Zeithain. Man nennt die niedlichen Nagetiere auch die „Schweine des kleinen Mannes“, sagt Horst Förster. Nicht unbedingt eine charmante Bezeichnung, aber anscheinend eine treffende: „Die Tiere sind relativ einfach zu halten und waren deshalb als Fleischlieferanten in Notzeiten begehrt. Deshalb blühte jeweils nach den Weltkriegen die Kaninchenzucht auf“. Auch in Zeithain. Vor 95 Jahren wurde dort der „Rassekaninchenzüchterverein 1920 Zeithain und Umgebung“ gegründet.

Horst Förster ist heute dessen Vorsitzender. Mit seinen Vereinsleuten trifft er sich einmal im Monat zum Austausch. Die Kaninchen stehen dann nicht nur im übertragenen Sinn im Mittelpunkt: „In der Regel sitzt eins auf dem Tisch und wird angeschaut.“ Bei dieser „Tierbesprechung“ wird genau geprüft, inwieweit das jeweilige Kaninchen dem im Zuchtkatalog definierten Ideal seiner Rasse entspricht. Je mehr, desto mehr Punkte gibt es. „Die höchste Punktzahl ist 100“, sagt der Vereinschef, „aber ein solches Tier habe ich noch nie gesehen. Die höchste Wertung waren 98.“

Kein lukratives Geschäft mehr

Wofür es Punkte gibt, das hat sich im Lauf der Zeit verändert: „Zu DDR-Zeiten wurde vor allem Wert auf leistungsstarke Tiere gelegt, die zum Beispiel viele und gesunde Nachkommen zeugen konnten“, so Horst Förster, der seit 1977 züchtet. „Mittlerweile geht es hauptsächlich um die Schönheit der Tiere.“ Vor der Wende habe sich die Kaninchenzucht auch finanziell gelohnt, entsprechend viele Züchter habe es gegeben. „Heute ist die Arbeit mit den Tieren kein lukratives Geschäft mehr“, so der 74-Jährige. „Das muss man schon um der Sache willen machen.“ Für ihn selbst scheint ein Leben ohne Kaninchen möglich – aber sinnlos. Zusammen mit seiner Ehefrau Sieglinde hält er rund 40 Tiere der Rassen Havanna und Zwergwidder. Einen Teil der Tiere verkauft das Ehepaar – vor allem zu Weihnachten. Der andere Teil wird zur Zucht verwendet – oder landet im eigenen Kochtopf. „Wir essen die Tiere meiner Frau“, meint Horst Förster schmunzelnd.
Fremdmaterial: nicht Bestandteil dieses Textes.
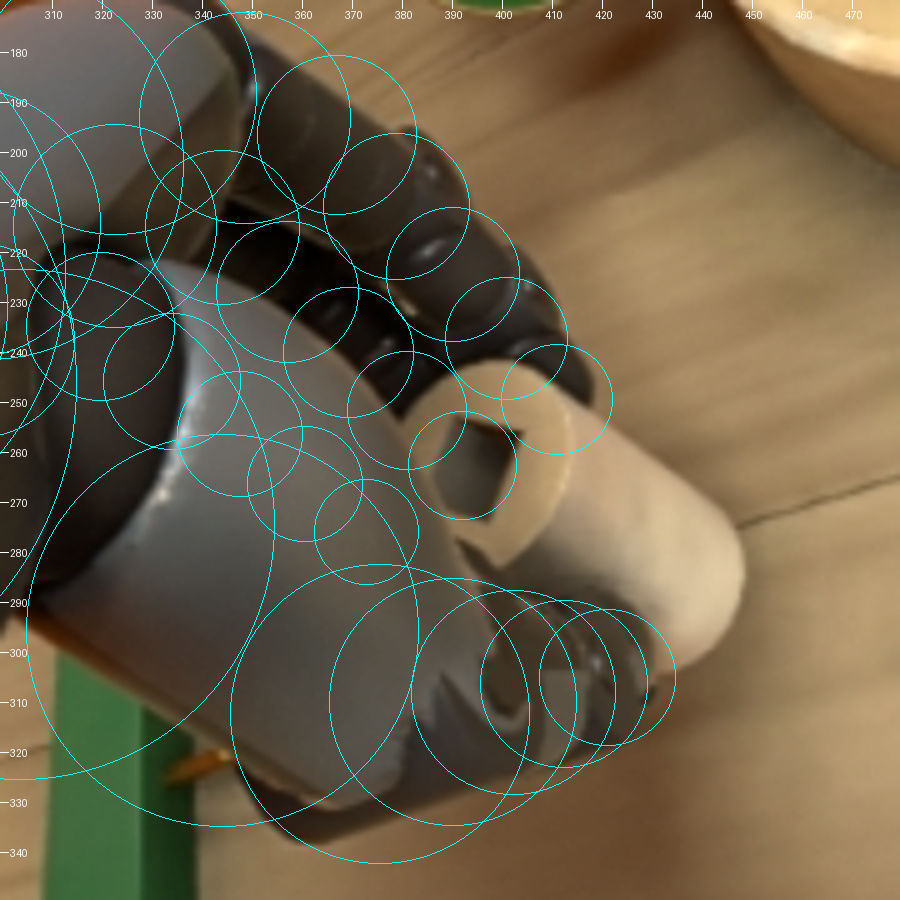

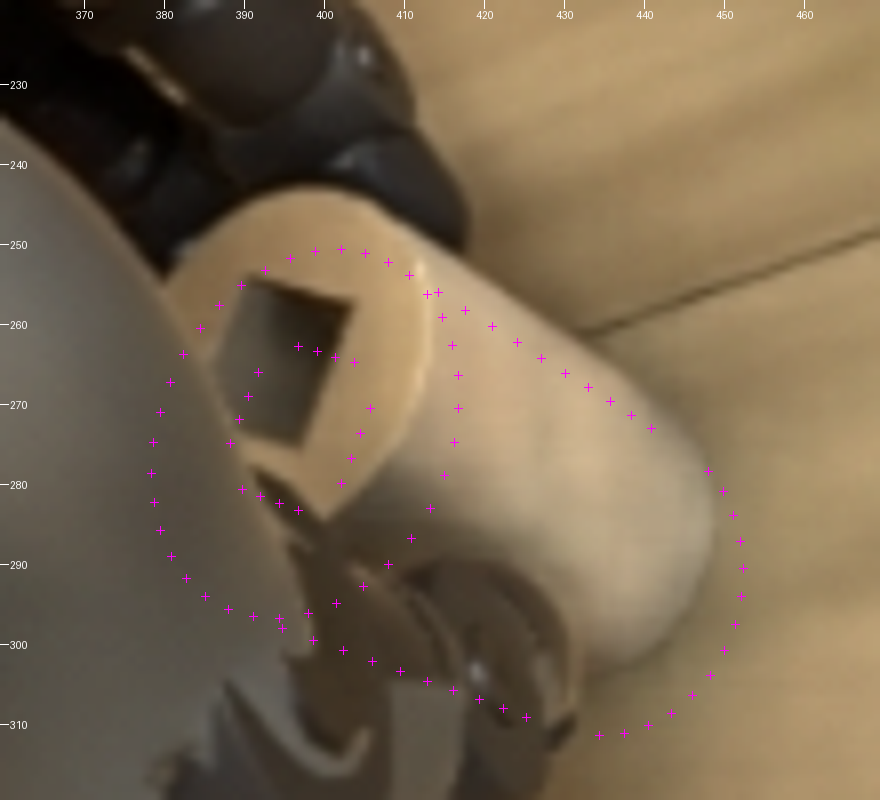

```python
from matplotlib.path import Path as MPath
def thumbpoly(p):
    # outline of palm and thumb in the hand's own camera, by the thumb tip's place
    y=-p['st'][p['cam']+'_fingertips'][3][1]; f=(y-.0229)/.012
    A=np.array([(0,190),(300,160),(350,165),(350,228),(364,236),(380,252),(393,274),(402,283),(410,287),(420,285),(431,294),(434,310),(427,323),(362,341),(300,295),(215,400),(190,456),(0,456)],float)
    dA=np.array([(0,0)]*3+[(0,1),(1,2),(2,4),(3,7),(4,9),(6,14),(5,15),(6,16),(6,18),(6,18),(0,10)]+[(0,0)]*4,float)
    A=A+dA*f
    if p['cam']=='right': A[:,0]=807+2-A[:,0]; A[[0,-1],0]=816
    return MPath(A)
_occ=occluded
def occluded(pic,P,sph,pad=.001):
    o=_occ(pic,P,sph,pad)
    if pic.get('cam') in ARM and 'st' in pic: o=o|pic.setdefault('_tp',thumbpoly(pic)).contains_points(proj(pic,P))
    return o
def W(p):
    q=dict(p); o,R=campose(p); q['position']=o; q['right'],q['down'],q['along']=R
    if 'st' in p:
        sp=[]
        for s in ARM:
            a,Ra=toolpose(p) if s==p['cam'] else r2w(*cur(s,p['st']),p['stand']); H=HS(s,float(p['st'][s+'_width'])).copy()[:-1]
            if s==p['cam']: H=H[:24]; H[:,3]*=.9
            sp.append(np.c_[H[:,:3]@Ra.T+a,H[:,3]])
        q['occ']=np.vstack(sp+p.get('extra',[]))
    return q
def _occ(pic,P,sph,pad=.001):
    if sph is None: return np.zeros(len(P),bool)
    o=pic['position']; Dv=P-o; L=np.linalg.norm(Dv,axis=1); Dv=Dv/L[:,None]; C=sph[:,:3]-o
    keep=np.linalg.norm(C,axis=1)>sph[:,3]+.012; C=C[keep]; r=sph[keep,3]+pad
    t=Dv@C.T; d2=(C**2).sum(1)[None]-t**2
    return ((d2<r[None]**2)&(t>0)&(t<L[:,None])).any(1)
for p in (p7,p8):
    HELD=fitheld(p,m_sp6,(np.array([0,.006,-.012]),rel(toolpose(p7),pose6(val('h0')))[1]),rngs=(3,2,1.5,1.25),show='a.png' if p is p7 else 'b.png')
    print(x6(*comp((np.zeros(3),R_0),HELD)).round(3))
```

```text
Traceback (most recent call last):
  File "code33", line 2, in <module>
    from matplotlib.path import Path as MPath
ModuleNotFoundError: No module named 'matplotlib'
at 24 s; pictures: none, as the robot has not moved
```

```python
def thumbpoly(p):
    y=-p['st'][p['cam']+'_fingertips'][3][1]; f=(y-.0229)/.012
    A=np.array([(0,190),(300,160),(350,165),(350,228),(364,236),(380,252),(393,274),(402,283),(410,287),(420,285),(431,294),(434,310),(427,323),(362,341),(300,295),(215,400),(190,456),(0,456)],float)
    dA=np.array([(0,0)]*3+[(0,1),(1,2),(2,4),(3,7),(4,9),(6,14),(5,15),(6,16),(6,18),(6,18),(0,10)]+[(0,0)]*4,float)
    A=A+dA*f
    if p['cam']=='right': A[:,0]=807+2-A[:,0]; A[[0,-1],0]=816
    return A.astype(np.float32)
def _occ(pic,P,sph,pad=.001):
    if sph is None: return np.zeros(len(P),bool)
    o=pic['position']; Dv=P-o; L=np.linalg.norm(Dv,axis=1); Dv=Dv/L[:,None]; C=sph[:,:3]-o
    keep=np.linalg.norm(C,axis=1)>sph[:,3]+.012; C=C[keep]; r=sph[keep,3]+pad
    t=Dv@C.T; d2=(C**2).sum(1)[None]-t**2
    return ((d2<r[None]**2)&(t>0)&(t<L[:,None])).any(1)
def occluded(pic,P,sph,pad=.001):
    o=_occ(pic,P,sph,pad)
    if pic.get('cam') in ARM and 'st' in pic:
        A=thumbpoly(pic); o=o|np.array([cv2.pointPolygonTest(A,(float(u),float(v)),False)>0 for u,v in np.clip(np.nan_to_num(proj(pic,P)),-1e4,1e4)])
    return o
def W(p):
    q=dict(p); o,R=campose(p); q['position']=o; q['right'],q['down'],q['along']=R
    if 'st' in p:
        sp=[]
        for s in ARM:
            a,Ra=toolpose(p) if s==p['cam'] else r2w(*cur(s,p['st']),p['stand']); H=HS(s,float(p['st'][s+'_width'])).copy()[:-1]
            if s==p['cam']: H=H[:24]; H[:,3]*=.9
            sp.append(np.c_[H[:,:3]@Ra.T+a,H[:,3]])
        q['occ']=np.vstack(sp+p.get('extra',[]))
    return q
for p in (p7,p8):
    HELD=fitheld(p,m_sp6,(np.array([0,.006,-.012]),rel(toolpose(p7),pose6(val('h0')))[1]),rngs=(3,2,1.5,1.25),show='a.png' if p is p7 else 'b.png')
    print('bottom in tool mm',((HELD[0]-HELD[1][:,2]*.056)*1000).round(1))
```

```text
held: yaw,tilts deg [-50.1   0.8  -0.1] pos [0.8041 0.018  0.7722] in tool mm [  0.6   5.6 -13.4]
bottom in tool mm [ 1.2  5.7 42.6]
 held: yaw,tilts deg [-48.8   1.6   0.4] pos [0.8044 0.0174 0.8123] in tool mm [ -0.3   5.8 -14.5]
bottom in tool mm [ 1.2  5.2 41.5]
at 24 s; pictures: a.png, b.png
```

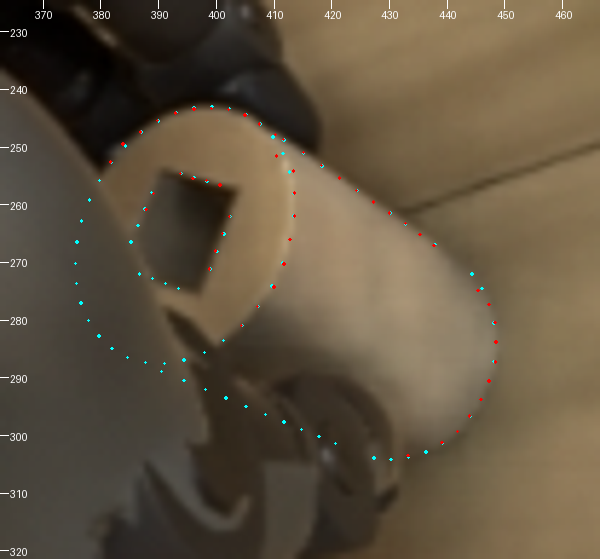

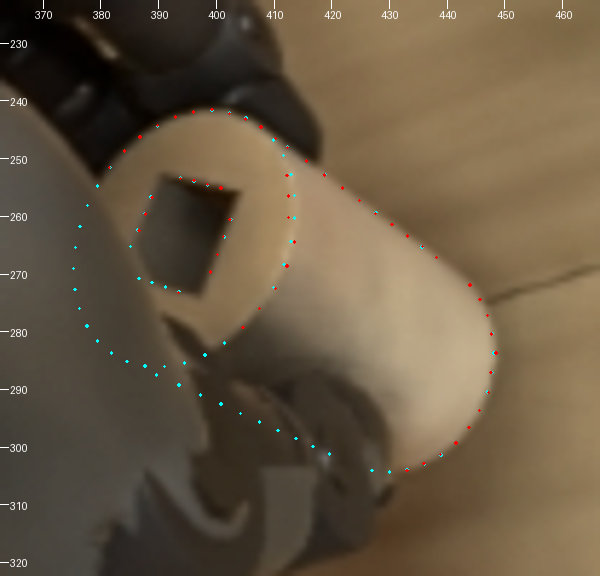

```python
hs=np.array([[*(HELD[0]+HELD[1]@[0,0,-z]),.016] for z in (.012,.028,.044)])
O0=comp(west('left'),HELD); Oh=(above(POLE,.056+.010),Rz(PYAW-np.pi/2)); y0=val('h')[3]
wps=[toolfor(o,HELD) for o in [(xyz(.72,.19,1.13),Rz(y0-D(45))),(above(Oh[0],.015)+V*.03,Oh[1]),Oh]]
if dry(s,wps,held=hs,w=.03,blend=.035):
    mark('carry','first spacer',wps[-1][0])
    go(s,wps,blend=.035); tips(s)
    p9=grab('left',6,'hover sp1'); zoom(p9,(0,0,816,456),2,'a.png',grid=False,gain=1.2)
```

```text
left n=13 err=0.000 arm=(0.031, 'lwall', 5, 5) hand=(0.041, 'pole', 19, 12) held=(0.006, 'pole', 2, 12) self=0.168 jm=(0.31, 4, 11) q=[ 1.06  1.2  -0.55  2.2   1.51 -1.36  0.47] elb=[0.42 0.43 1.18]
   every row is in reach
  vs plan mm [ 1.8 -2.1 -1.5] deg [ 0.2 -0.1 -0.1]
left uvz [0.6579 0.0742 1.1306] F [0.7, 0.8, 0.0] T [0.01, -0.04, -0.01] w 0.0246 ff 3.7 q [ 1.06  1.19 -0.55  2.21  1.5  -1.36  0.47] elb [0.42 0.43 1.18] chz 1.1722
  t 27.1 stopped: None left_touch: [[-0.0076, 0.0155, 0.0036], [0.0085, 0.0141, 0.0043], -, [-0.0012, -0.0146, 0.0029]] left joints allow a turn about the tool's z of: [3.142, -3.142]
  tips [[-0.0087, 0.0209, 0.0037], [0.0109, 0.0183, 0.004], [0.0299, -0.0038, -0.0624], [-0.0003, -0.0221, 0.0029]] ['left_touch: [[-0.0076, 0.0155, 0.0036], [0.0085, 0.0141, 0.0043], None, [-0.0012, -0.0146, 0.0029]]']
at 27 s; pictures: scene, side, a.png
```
Bevor jedoch die meisten Tiere des aktuellen Zuchtjahres in die Pfanne kommen, bereiten die insgesamt 23 Zeithainer Züchter die große Schau zum 95. Vereinsgeburtstag vor. „Das ist der Lohn für ein ganzes Jahr Arbeit“, so der agile Rentner.

Viel Mühe und Zeit

Ob es in fünf Jahren einen 100. Geburtstag und danach weitere Jubiläen geben wird? Schwer zu sagen. Weil das Hobby viel Mühe und Zeit erfordert, gleichzeitig aber wenig abwirft, gibt es auch in Zeithain kaum Nachwuchszüchter. Der Altersdurchschnitt im Verein liegt bei 60 Jahren. „Die jungen Leute haben heute lange Arbeitstage und -wege, da bleibt kaum Zeit und andere Angebote gibt es viele“, meint Horst Förster, dessen eigene Kinder keine Kaninchen züchten. Mag sein, dass diese intensive Beschäftigung mit den Tieren etwas dem Zeitgeist zu wider läuft, der ständige Flexibilität und Mobilität predigt. Trotzdem ist sich der langjährige Züchter sicher: „Ganz aussterben wird auch die Rassekaninchenzucht nicht, denn wer einmal dran hängt, lässt so schnell nicht wieder los.“

Die Kreisschau des Verbandes Riesa-Großenhain findet am nächsten Wochenende, 24. und 25. Oktober, in der Mehrzweckhalle Röderau statt. Gezeigt werden etwa 264 Tiere aus 30 verschiedenen Rassen. Der Eintritt ist frei.